Big Data Models and No Structured Query Language (NoSQL) Databases Overview

  1. Relational databases that store data in a fixed, tabular format is only enough for small to intermediate-scale database applications.

  2. Big data normally refers to online transaction processing of high volumes of data or digital information such as: Terabytes (TB) = 1,000 GB, Petabyte (PB) = 1,000 TB, Exabyte (EB) = 1,000 PB, Zettabyte (ZB) = 1,000 EB, Yottabyte (YB) = 1,000 ZB, and of low-density unstructured data. Since Big Data implies enormous storage it would be costly, and unpractical when using relational databases. Hence, NoSQL (non-relational databases) like "MongoDB" which is document-oriented is currently used by IRS Information Technology systems for big-data analytics and data warehousing.

  3. NoSQL databases does not use tables, nor the links between tables in order to store and organize information.
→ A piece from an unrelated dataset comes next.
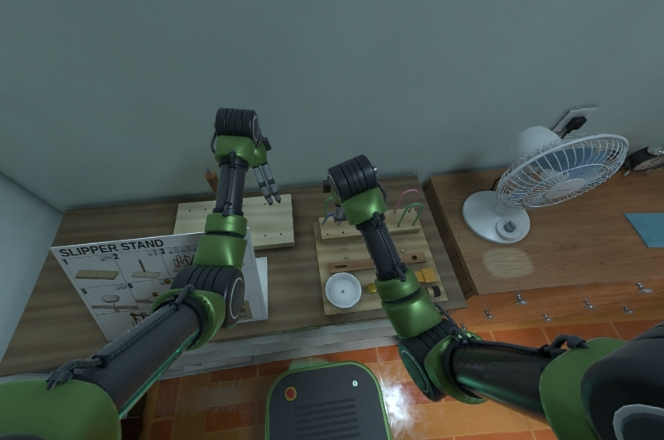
This database is critical for large volumes of quickly changing data applications and real-time web applications because of its ability to manage agility challenges, and provide highly resilient scalability on the fly. There are four major types of NoSQL databases:

    1. Column Database: Data is stored in a columnar format.
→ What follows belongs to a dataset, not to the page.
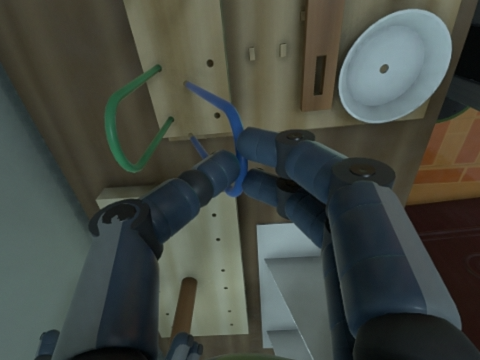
    2. Graph Database: This database is arranged in the form of a graph with the elements connected using the relations between them.

    3. Key-value database: This database is organized as key value pairs that only appear once, e.g., Couchbase and ArangoDB.
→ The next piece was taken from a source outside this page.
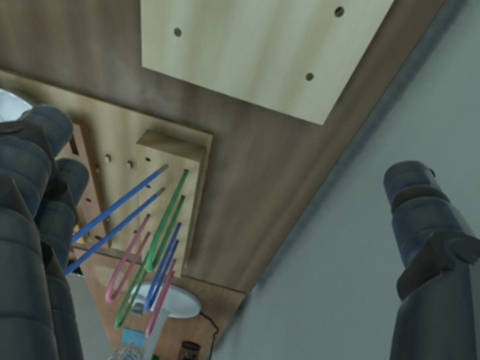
    4. Document Database: Document databases store data in documents comparable to JavaScript Object Notation (JSON) objects, but can also use XML, text, or Binary Large Object (BLOB).

  4. The benefits of using NoSQL databases are:

    1. Flexible for developers to manipulate, and map to objects in their code

    2. The schema dynamically adapts to change, and is self-designing — it does not need to be pre-defined in the database

    3. Document databases like MongoDB use JSON format so rules pertaining to document structure can be imposed to store data

    Figure 2.5.13-29

    This is an Image: 36192035.gif

    Please click here for the text description of the image.

Oracle Database Design Overview

  1. Oracle database (Oracle DB) is a relational database management system (RDBMS) from the Oracle Corporation which was originally developed during 1977. This system has a relation database framework where data objects may be directly accessed by users, or application front end via SQL. Oracle is a fully scalable relational database architecture, and is used by global enterprises.

  2. The key to database and application performance is design, not tuning.

  3. Oracle SOAP (Simple Object Access Protocol) interfaces support (Atomicity, Consistency, Isolation, and Durability) ACID compliant database transactions which guarantee transactions are processed reliably.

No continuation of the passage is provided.